Turkey Shepherd's Pie

One of my all time favorite meals growing up was Shepherd's Pie. My mother would make it on those cold Connecticut winter nights when we all needed a good warming through. 

She made hers the way my father liked to eat it. Ground beef, yellow corn, and my mother's homemade mashed potatoes, made with sour cream and butter. Once assembled, she would add a few spots of butter to the top so that it would get nice and browned in the oven.

Over the years, I have recreated this dish so many different ways. Initially, I would make it just the way my mother did. Then I started making it with ground turkey, as a healthier option. My last year of college, I went abroad to England for a class. While there I was given the opportunity to have a taste of real British shepherd's pie. This version used green peas and chunks of lamb in a thick gravy. It was delicious...except for the peas. Peas are the only vegetable I dislike greatly enough to avoid.

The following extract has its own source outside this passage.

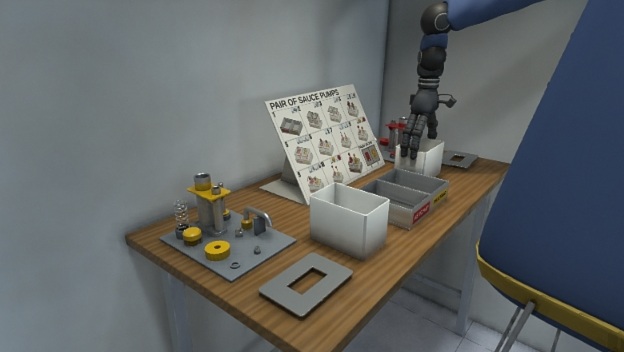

I did a little research once on traditional shepherd's pie recipes. There are so many "traditional" recipes out there, it's hard to tell which came first - the chicken or the egg. But they are all rather similar when it comes down to the bones. However, not a one of them contained corn as my mother's recipe does...

My younger sister had an obsession with mashed potatoes as a child. They were pretty much the only thing she would eat. But not just any mashed potatoes. Only my mother's mashed potatoes. I actually recall a Thanksgiving spent at my aunt's house where my sister refused to eat her potatoes because they didn't taste like my mom's.

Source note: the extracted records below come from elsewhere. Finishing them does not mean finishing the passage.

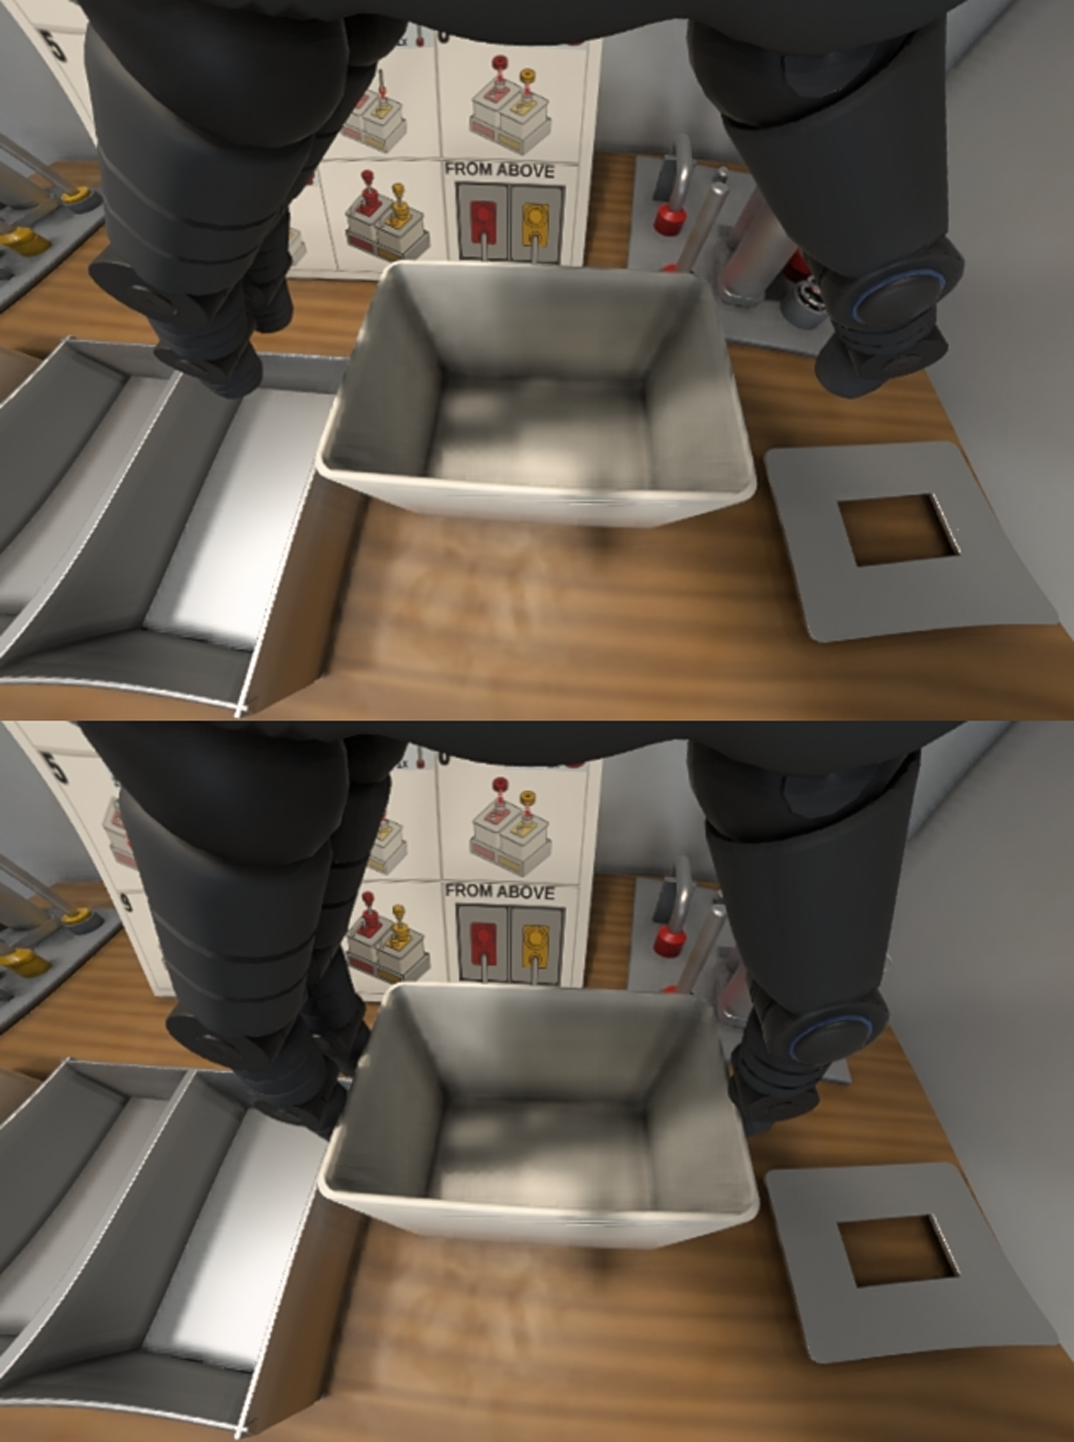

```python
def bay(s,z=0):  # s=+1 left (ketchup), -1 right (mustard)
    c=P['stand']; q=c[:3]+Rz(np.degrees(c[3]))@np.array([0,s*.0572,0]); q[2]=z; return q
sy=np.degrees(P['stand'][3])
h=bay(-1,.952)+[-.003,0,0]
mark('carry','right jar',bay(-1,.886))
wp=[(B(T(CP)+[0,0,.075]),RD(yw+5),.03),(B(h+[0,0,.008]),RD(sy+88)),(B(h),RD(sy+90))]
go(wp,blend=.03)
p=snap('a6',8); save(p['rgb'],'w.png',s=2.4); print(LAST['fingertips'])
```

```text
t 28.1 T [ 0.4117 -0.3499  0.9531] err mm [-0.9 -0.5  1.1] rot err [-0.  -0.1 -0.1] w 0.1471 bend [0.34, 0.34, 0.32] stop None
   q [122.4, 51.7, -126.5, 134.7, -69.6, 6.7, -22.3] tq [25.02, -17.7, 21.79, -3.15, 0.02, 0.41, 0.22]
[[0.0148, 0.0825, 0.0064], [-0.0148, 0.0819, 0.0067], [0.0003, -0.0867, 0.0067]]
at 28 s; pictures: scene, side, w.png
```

Her secret ingredient is sour cream. She once used cream cheese in a pinch, but they just didn't turn out the same. The sour cream lends a creamy, tangy flavor that I've grown so used to, I too have a hard time enjoying other people's mashed potatoes.

This shepherd's pie is a bit different than my past variations. It uses leftover turkey (I typically toss my Thanksgiving turkey legs and wings into the freezer after dismembering my bird and figure out what to do with them later), but you could certainly use leftover chicken. You could even use beef or lamb and swap out the chicken broth for something more appropriate. I also use mixed vegetables (I prefer frozen but canned would certainly work in a pinch). The mashed potatoes, however, will always remain the same - sour cream and all!

Turkey Shepherd's Pie

Prep Time: 30 minutes
Cook Time: 30-40 minutes
Yield: 6-8 servings
  • 2 tsp Olive Oil
  • 1 small Onion, diced
  • 4 fresh Sage leaves, minced
  • 3 1/2 cups cooked Turkey or Chicken, shredded/chopped
  • 8 oz low-sodium Chicken Broth
  • 1/3 cup Sherry or White Wine
  • 1 Tbsp Corn Starch
  • 1 1/2 lbs Yukon Gold Potatoes, scrubbed and cut into like-size chunks
  • 1 Tbsp light stick Butter
  • 1/4 cup non-fat Milk
  • 1/2 cup light Sour Cream
  • 16 oz frozen Mixed Vegetables (corn, carrots, green beans & peas), rinsed and drained
  • Salt & Pepper, to taste
Mashed Potatoes:
  1. Place potatoes in a medium pot; fill with cold water until potatoes are covered by 1-2 inches of water. Place on a burner and set to high heat, cover the pot. Watch carefully so potatoes do not boil over. Once the water starts to boil, remove the lid and lower the temp to medium-high. Boil potatoes until tender when poked with a fork, 10-15 minutes.
  2. Drain potatoes well and return to pot, set back on turned off burner. Add 1 Tbsp of butter to potatoes and allow to sit, uncovered, for a few minutes to allow some of the moisture to wick away.
  3. Add milk and mash potatoes with a masher or fork to desired consistency. Stir in sour cream, salt and pepper to taste. Put the lid back on and set aside.
  1. Heat olive oil in a large sauté pan over medium heat. Add diced onions and cook until tender, 4-5 minutes. Add sage and sauté until fragrant, 30 seconds.
  2. Pour chicken broth into pan and bring mixture to a boil over medium-high heat. Scrape bottom of pan with a wooden spoon to break up any bits of onion that might have cooked on. Add turkey and stir to combine.
  3. In a liquid measure, whisk together sherry and corn starch. Add slowly to broth and turkey mixture, whisking continually until well combined. Allow mixture to simmer and thicken for 1-2 minutes, remove from heat and season with salt and pepper.
  1. Preheat an oven to 375°F.
  2. In a large casserole dish (I prefer a glass one so you can see the gravy bubbling when the casserole is done cooking), assemble dish as follows. Spoon turkey mixture into base of dish and even out with back of the spoon.
  3. Layer vegetables on top, they don't need to be cooked first, they will cook up in the oven. Sprinkle a bit of salt and pepper on top of the vegetable layer.
  4. Spoon mashed potatoes on top of vegetables and even out with the back of a spoon, making sure to push them into all of the corners and nooks and crannies. The mashed potatoes will form a "seal" and allow the bottom layers to basically steam cook from the liquid in the meat mixture. If you wish, put a few spots of butter on top of the potatoes, it will help them form a nice brown crust in the oven. You can also sprinkle the top of the potatoes with 1/2 cup of shredded sharp white cheddar cheese!
  5. Place casserole in oven and bake for 25-30 minutes, or until you can see the gravy bubbling away on the bottom layer. I would also recommend putting the dish under a broiler for the last few minutes if you like your potatoes really nice and golden brown.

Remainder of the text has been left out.